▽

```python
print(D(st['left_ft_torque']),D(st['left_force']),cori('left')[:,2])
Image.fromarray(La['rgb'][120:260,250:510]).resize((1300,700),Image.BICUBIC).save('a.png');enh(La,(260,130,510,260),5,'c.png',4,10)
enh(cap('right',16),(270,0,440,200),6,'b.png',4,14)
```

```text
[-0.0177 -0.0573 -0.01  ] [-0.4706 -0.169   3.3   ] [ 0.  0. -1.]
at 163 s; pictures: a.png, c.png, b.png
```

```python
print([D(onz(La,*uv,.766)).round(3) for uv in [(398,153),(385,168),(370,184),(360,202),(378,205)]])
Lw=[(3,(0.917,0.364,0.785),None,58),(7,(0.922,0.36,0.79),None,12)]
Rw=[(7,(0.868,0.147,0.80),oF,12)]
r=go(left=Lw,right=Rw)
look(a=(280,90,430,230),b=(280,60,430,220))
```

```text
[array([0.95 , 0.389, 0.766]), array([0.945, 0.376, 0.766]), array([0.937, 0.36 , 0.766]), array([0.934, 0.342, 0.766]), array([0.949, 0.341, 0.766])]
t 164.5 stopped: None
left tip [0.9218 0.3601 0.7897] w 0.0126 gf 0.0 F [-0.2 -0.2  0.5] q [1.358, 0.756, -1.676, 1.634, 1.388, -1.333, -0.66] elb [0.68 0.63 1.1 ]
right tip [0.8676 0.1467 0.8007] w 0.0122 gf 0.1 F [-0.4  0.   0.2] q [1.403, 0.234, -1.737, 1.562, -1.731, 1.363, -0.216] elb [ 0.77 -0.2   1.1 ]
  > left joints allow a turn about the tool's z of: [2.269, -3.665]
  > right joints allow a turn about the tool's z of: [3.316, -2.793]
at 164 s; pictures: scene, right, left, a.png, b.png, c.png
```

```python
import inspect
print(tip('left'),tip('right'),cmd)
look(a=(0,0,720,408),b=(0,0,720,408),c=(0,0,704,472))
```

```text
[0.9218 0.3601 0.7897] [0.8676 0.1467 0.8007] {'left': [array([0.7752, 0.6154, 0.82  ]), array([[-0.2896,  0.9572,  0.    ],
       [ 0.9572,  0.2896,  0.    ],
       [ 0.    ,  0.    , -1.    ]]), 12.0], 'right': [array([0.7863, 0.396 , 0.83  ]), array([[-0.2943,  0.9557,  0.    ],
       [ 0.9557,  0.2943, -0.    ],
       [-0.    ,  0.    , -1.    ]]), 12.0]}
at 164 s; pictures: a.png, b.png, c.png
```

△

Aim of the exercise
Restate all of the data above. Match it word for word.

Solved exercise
```python
print(D(st['left_ft_torque']),D(st['left_force']),cori('left')[:,2])
Image.fromarray(La['rgb'][120:260,250:510]).resize((1300,700),Image.BICUBIC).save('a.png');enh(La,(260,130,510,260),5,'c.png',4,10)
enh(cap('right',16),(270,0,440,200),6,'b.png',4,14)
```

```text
[-0.0177 -0.0573 -0.01  ] [-0.4706 -0.169   3.3   ] [ 0.  0. -1.]
at 163 s; pictures: a.png, c.png, b.png
```

```python
print([D(onz(La,*uv,.766)).round(3) for uv in [(398,153),(385,168),(370,184),(360,202),(378,205)]])
Lw=[(3,(0.917,0.364,0.785),None,58),(7,(0.922,0.36,0.79),None,12)]
Rw=[(7,(0.868,0.147,0.80),oF,12)]
r=go(left=Lw,right=Rw)
look(a=(280,90,430,230),b=(280,60,430,220))
```

```text
[array([0.95 , 0.389, 0.766]), array([0.945, 0.376, 0.766]), array([0.937, 0.36 , 0.766]), array([0.934, 0.342, 0.766]), array([0.949, 0.341, 0.766])]
t 164.5 stopped: None
left tip [0.9218 0.3601 0.7897] w 0.0126 gf 0.0 F [-0.2 -0.2  0.5] q [1.358, 0.756, -1.676, 1.634, 1.388, -1.333, -0.66] elb [0.68 0.63 1.1 ]
right tip [0.8676 0.1467 0.8007] w 0.0122 gf 0.1 F [-0.4  0.   0.2] q [1.403, 0.234, -1.737, 1.562, -1.731, 1.363, -0.216] elb [ 0.77 -0.2   1.1 ]
  > left joints allow a turn about the tool's z of: [2.269, -3.665]
  > right joints allow a turn about the tool's z of: [3.316, -2.793]
at 164 s; pictures: scene, right, left, a.png, b.png, c.png
```

```python
import inspect
print(tip('left'),tip('right'),cmd)
look(a=(0,0,720,408),b=(0,0,720,408),c=(0,0,704,472))
```

```text
[0.9218 0.3601 0.7897] [0.8676 0.1467 0.8007] {'left': [array([0.7752, 0.6154, 0.82  ]), array([[-0.2896,  0.9572,  0.    ],
       [ 0.9572,  0.2896,  0.    ],
       [ 0.    ,  0.    , -1.    ]]), 12.0], 'right': [array([0.7863, 0.396 , 0.83  ]), array([[-0.2943,  0.9557,  0.    ],
       [ 0.9557,  0.2943, -0.    ],
       [-0.    ,  0.    , -1.    ]]), 12.0]}
at 164 s; pictures: a.png, b.png, c.png
```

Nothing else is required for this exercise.